Reflections on a lesser-known part of the Declaration of Independence remind us that good government is needed to secure our unalienable rights.
by | August 31, 2011
 

Reflections on a lesser-known part of the Declaration of Independence remind us that good government is needed to secure our unalienable rights.

"We hold these truths to be self-evident, that all men are created equal, that they are endowed by their Creator with certain unalienable rights, that among these are life, liberty and the pursuit of happiness."

Most Americans are familiar with this famous sentence at the beginning of the Declaration of Independence. Its powerful phrases echo in our collective memory.

But few of us recall the next sentence: "That to secure these rights, governments are instituted among men, deriving their just powers from the consent of the governed."

The first sentence addresses the question of what; the second answers the question of how. We have ignored the latter at our peril.

These sentences in the Declaration of Independence are the basis of two fundamental points that inform much of what I do and think about in my new role as director of the GOVERNING Institute.

First, government exists to secure for all of us the rights that are ours. If there is no government, then our rights, however unalienable, remain insecure. The police officer is a government employee, paid and sanctioned by the government. It is the bullet in the police officer's gun that allows me to sleep safe and secure in my home at night.

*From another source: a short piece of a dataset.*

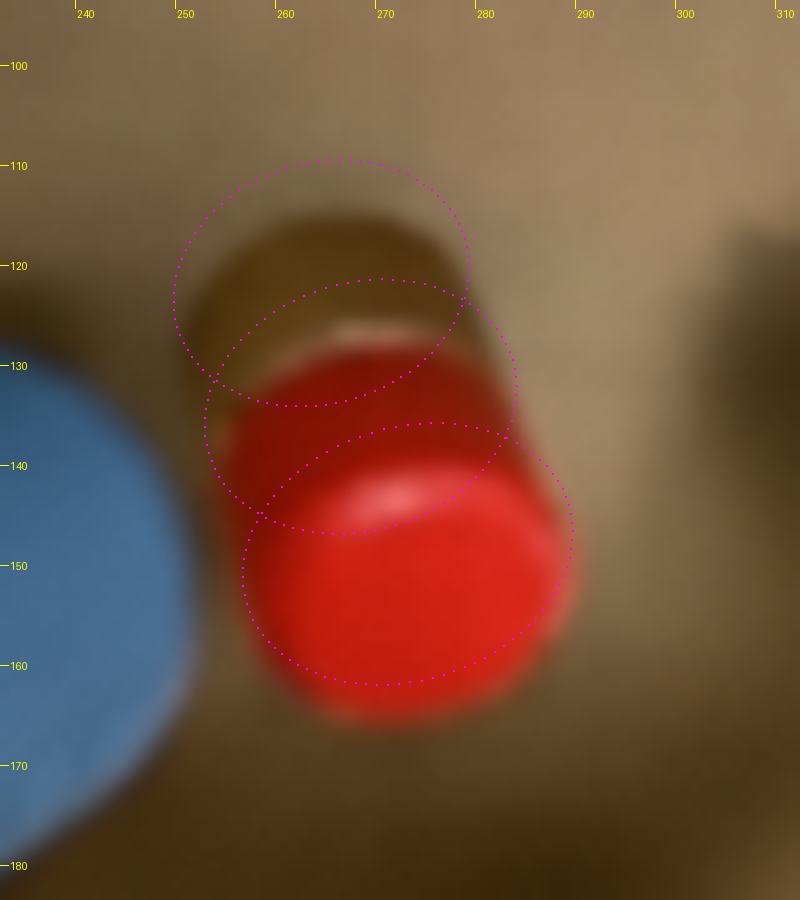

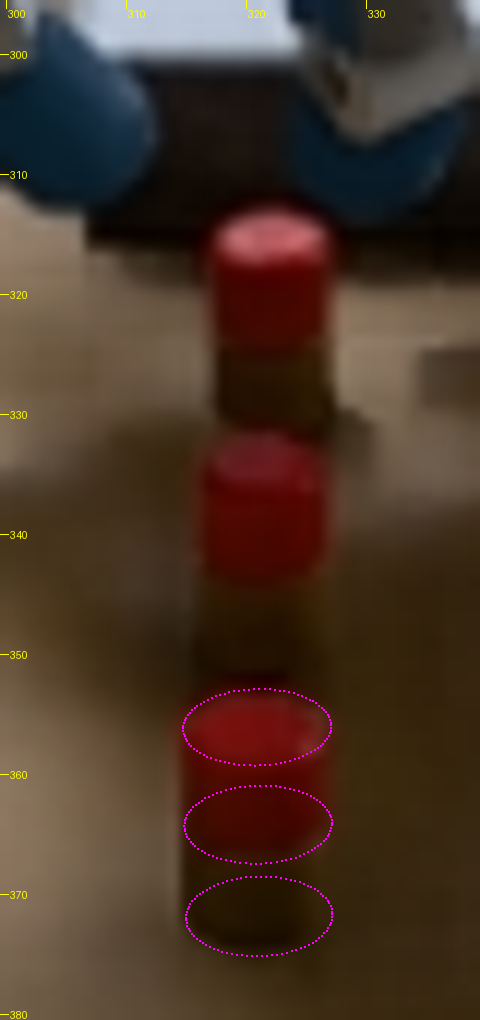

Today, it is common to talk of government as if it were something separate and apart from us, and separate and apart from the exercise of our most basic rights. But, in fact, in view of the Founders, we are the government, you and I. Our rights and our government are inseparable.

Second, government derives its just power from the consent of the governed. Many of us in positions of power and authority in America hold a barely veiled contempt for the regular folks in our country. Truth be told, we don't trust democracy much. That's a problem. Public officials need to re-engage with citizens in every way possible, dealing with them in mutual respect based on their "unalienable rights" which they hold regardless of their wealth, or income or education.

Today, it is fashionable to denigrate government and vilify politics. This is perilously wrong. We need strong, accountable government. Each and every one of us has a political responsibility to make it so.